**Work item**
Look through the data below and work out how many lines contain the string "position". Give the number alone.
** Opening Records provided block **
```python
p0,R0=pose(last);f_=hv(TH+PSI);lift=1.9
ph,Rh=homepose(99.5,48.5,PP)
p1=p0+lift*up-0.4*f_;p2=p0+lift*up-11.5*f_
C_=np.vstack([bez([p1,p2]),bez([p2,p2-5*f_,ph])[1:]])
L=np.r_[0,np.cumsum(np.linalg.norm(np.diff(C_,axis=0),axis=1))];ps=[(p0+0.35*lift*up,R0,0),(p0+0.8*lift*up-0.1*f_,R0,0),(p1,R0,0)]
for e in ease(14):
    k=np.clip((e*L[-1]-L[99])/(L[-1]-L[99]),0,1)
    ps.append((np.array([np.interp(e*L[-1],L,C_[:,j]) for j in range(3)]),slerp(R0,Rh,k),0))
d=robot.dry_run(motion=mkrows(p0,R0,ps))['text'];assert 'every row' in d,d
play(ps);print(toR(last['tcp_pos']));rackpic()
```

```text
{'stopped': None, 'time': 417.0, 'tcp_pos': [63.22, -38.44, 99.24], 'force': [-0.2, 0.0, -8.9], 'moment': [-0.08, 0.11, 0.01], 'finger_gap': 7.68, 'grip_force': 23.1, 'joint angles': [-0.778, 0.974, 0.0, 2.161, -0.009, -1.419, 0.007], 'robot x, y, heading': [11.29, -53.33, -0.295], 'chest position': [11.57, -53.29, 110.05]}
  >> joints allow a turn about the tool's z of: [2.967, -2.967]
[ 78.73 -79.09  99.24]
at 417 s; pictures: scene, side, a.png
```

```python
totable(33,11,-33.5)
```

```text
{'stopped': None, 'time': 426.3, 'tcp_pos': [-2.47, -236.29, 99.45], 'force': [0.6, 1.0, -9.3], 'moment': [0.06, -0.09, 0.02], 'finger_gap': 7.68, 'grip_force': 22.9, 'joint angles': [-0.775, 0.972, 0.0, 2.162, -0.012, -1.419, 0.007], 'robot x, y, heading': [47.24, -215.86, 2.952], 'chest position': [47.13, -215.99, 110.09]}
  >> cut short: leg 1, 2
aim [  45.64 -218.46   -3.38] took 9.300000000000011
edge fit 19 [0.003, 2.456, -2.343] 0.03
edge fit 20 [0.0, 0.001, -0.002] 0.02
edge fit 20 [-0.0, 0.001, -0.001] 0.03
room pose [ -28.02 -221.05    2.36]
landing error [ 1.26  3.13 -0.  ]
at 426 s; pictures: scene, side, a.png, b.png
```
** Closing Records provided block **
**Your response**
2